これがスフィアン・スティーブンスの音楽が「本当のアメリカ」を旅するためのドライヴィングミュージックに最適たる所以で、アメリカの暗がりの部分にスポットを当てていながらも、「その部分こそがアメリカらしさあり、アメリカの良さなんだよ」みたいな「第三者的目線でのアメリカ愛」が感じられて、これまでのまるごと内省に向かいがちだったインディーフォーク/ネオフォーク勢(ボニー・プリンス・ビリーとかカレント93とか。どっちも好きだけどね。)からはあまり感じられなかったバイブスである。
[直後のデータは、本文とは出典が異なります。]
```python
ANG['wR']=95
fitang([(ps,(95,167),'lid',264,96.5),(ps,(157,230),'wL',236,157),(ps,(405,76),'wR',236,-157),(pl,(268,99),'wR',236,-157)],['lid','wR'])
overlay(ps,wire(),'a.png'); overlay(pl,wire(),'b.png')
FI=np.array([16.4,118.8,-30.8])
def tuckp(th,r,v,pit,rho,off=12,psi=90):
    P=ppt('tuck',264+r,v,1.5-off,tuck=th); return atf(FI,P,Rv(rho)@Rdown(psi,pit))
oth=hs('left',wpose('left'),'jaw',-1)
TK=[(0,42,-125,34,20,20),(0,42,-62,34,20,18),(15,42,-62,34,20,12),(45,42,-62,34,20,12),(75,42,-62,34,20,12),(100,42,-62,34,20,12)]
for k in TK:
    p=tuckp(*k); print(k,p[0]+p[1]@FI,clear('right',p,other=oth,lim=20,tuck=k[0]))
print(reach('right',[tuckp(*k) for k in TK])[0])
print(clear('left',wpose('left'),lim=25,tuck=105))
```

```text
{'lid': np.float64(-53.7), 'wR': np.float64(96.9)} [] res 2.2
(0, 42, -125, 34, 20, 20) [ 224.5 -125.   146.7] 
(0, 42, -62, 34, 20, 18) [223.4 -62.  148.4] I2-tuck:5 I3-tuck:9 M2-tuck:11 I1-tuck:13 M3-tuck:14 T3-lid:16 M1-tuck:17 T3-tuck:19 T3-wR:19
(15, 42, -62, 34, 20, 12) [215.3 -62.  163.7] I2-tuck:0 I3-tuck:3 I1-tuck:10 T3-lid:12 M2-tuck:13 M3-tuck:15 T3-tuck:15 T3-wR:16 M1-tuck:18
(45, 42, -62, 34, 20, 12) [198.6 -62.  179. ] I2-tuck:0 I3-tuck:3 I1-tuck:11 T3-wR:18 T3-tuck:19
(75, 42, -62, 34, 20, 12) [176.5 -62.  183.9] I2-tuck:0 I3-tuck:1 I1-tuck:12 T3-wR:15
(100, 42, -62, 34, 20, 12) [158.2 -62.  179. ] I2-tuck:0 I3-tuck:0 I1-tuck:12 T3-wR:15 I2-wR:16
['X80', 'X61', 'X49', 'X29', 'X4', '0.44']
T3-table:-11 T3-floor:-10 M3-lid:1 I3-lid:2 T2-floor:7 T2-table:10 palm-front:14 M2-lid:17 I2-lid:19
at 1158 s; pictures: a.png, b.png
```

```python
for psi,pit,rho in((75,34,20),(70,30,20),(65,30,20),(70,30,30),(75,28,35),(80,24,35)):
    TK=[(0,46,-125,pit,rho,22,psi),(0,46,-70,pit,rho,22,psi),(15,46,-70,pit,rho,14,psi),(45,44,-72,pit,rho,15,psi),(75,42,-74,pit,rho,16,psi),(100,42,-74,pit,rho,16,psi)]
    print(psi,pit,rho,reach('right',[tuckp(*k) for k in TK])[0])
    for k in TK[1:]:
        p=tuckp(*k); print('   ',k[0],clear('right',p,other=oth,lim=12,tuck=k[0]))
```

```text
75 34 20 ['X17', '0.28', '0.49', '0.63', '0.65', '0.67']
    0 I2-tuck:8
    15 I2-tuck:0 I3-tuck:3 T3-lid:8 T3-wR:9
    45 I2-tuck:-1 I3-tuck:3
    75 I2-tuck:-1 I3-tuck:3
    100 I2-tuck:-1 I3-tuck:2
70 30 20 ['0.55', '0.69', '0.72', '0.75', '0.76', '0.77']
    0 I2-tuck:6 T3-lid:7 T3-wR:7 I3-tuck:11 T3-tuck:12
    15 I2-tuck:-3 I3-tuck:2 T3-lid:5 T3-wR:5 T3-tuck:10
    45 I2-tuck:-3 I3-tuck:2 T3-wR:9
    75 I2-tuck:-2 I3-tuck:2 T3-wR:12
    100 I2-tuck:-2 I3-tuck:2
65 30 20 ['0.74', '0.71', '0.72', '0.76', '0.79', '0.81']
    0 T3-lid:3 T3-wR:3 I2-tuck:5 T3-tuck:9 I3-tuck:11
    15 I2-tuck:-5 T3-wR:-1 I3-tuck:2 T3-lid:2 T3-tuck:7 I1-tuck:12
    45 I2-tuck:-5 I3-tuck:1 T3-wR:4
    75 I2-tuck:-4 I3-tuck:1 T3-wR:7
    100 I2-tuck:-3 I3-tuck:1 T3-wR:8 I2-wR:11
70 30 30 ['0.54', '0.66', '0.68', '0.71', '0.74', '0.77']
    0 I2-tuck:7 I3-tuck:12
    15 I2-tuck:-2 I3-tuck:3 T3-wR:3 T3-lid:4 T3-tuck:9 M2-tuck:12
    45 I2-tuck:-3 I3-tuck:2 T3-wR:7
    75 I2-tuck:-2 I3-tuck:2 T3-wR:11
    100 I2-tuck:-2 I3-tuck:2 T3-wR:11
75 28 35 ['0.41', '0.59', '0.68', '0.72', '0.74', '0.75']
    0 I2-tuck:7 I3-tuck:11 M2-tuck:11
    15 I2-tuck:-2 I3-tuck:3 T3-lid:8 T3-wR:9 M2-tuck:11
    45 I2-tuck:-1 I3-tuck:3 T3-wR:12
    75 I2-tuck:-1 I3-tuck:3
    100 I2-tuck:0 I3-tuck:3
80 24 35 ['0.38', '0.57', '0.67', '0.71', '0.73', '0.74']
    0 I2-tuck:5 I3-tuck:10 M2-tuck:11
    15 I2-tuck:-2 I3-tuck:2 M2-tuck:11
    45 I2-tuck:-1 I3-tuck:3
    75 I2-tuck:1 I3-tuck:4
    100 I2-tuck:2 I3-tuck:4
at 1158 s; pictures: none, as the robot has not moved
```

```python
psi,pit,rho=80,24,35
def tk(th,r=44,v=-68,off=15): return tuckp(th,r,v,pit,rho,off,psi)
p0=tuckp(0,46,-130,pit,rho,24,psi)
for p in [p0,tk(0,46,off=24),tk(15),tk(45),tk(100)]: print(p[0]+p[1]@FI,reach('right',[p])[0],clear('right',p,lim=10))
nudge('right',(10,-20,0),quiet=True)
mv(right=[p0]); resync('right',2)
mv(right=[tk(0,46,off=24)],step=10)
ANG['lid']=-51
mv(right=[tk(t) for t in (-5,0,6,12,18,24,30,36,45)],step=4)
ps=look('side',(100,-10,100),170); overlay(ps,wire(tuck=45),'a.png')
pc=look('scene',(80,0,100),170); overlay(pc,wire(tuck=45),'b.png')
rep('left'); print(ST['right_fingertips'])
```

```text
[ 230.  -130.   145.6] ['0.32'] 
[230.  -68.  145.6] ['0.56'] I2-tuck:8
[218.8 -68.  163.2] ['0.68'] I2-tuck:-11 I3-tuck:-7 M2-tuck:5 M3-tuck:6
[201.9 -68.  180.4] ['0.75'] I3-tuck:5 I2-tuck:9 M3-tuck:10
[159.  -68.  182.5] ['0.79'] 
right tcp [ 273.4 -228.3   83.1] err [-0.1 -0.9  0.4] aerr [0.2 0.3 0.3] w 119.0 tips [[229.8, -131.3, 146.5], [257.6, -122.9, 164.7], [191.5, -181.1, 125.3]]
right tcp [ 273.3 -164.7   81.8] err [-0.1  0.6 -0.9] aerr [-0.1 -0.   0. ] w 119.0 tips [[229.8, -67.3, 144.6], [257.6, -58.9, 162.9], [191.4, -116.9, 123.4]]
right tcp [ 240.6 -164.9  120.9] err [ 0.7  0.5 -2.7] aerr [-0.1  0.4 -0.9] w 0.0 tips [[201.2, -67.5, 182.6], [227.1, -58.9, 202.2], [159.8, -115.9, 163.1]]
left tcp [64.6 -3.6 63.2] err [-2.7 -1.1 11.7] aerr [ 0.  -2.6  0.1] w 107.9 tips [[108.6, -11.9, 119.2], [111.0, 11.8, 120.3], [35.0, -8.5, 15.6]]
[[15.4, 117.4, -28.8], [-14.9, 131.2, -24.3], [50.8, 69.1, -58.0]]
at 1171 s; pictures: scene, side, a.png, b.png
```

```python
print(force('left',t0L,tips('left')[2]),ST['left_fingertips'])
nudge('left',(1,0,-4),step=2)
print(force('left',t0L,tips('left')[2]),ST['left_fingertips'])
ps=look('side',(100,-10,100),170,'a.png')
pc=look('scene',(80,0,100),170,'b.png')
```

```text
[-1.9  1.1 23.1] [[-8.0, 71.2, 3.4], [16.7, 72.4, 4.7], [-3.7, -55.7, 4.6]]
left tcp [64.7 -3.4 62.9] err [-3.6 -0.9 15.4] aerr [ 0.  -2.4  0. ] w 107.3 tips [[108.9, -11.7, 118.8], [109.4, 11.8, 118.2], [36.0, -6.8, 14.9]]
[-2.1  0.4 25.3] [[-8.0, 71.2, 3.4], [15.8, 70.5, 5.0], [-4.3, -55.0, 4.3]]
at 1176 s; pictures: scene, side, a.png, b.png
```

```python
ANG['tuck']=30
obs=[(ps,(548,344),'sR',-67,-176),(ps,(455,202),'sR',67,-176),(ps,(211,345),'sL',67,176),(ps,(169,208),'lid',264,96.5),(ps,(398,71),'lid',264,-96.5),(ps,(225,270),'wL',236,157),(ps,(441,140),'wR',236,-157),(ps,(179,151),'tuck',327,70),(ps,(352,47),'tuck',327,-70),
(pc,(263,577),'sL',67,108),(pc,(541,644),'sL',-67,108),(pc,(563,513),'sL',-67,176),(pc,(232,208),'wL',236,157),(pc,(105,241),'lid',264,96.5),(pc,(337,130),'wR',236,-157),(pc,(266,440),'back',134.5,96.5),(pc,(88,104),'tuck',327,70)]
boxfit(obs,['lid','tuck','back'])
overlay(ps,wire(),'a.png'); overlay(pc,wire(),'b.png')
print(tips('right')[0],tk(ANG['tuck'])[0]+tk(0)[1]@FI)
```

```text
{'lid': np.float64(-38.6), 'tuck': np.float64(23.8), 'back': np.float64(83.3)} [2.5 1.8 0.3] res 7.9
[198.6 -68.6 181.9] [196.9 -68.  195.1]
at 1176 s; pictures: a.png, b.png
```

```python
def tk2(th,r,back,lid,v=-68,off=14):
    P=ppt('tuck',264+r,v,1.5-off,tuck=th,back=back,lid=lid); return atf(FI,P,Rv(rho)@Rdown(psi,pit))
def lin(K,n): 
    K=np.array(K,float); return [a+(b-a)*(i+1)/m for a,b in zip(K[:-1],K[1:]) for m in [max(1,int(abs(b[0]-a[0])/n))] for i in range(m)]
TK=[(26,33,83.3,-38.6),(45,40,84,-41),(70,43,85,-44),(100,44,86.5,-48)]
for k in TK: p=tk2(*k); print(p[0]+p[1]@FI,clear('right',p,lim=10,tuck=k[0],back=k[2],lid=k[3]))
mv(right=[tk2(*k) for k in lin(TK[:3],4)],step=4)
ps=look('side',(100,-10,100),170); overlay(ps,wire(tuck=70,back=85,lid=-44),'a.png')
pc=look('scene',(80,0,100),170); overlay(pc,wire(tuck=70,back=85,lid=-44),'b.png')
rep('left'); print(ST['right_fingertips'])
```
もちろん英語が理解できない日本人の私とネイティブリスナーには大きな印象差はあるだろうけど、どんなに深刻なテーマの歌詞が歌われていようが、彼の緻密でトラッドなアレンジは、素朴で、かつ広大なアメリカの大地に旅に出たくなる気持ちを掻き立てる。いずれロードムービーの音楽を全監修してほしい。


For the Widows in Paradise, for the Fatherless in Ypsilanti


Romulus


John Wayne Gacy, Jr.


Decatur, or, Round of Applause for Your Stepmother!


Death with Dignity


No Shade in theShadow of The Cross


That Was the Worst Christmas Ever!



本当のことを言えば、一番最初に列挙した私の考える「本当のアメリカ」の景色の数々は、逆にアメリカ人が2024年の日本でninjaやsamuraiを探すように、アメリカ本国においては今や古くさい過去のものであることも重々承知だが、スフィアン・スティーブンスの音楽は、まだ今もなおそれらの景色が、寂しげにかつ強かに、アメリカ内陸部に無数に点在しているかのように錯覚させてくれる。

いずれアメリカ中がスマートシティとテスラのEVだらけにすげ変わる前に、アメリカを車で横断してみたいなって。パティの味が薄いハンバーガーに文句言ったり、砂埃が入ったコーラ飲んだり、水しか出てこないモーテルのシャワーと格闘したりしながら。
スフィアン・スティーブンスのアルバムを片手に。